O barro é o mesmo, a estaca é a mesma, o pedaço de pau é o mesmo, o visgo endurecido é o mesmo, a textura é a mesma, a porta é a mesma, a janela é a mesma, a feição é a mesma, o jeito de ser na casinha é o mesmo jeito de ser de qualquer casinha de barro. Uma moradia sertaneja no mesmo estilo e feitio da outra morada matuta.
Então, depois que fui presenteado com esta casinha, logo procurei colocá-la em local de destaque, visível, bem aproximada do olhar, ainda que noutra sala do local do local onde escrevinho agora. Daqui, basta levantar o olhar e já estou diante dela em sua inteireza. E por isso mesmo é como se eu estivesse diante de sua porta e janela e desejoso de logo chamar seus moradores.
Moradores? Como existir moradores numa casinha de barro de pouca mais de meio metro de altura? Como existir vidas dentro daquelas paredes apertadas e além daquela porta que sempre está aberta? Como avistar moradores se a intenção de quem a construiu foi de somente representar a casa de barro verdadeira?
Mas tem moradores sim. Não duvido. Tenho certeza. A perfeição da casinha é tamanha que não posso duvidar da existência de moradores, de sertanejos ali viventes. E lá dentro também a mesa de madeira, o tamborete, a rede, a esteira, o fogão de lenha, a panela de barro, o pote, a moringa, a cabeça de alumínio.
Na cozinha o fogão de lenha de brasa apagada depois de preparar o cuscuz, de aprontar o ovo de galinha de capoeira ou de torrar a tripa de porco na banha.
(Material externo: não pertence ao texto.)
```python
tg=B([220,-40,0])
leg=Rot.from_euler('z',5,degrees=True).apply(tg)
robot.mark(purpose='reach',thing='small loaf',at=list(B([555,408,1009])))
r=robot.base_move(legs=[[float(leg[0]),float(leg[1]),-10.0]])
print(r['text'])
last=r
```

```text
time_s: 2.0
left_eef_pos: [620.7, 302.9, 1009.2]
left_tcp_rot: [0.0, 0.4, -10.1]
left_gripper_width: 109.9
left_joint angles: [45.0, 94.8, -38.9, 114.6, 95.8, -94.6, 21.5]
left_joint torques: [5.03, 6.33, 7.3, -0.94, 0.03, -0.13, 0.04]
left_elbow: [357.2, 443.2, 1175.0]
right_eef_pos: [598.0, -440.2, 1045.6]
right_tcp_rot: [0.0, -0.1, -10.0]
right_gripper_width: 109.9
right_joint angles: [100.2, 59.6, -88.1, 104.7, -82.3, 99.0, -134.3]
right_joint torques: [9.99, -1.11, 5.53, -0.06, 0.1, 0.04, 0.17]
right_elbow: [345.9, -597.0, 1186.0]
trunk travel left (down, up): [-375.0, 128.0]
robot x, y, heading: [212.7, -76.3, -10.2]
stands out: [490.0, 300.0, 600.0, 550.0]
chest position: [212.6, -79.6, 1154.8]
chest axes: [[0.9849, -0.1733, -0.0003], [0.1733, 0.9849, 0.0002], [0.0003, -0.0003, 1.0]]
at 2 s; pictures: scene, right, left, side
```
O café torrado e batido em pilão, a folha de chá sobre a mesa, o prato de estanho e a xícara já sem cor de tanto uso. Tudo na humildade sertaneja, na simplicidade do povo carente.
Daí que de repente eu me levanto e sigo até lá. E diante da casinha eu me sento para dialogar com aquele mundo, com aquelas vidas que eu sei ali existentes. E dialogo como se de lá dentro chegassem as vozes e as respostas. Falo sobre a seca e a chuva, sobre o bicho, sobre o sol e a lua, sobre tudo.
Não demora muito e para lá voltarei. A essa hora eu imagino que já estejam dormindo, vez que o sertanejo deita em noite ainda nova. Mas tem nada não. Importa mesmo a minha palavra nascida no olhar e no desejo de existência daquele sertanejo e do seu mundo.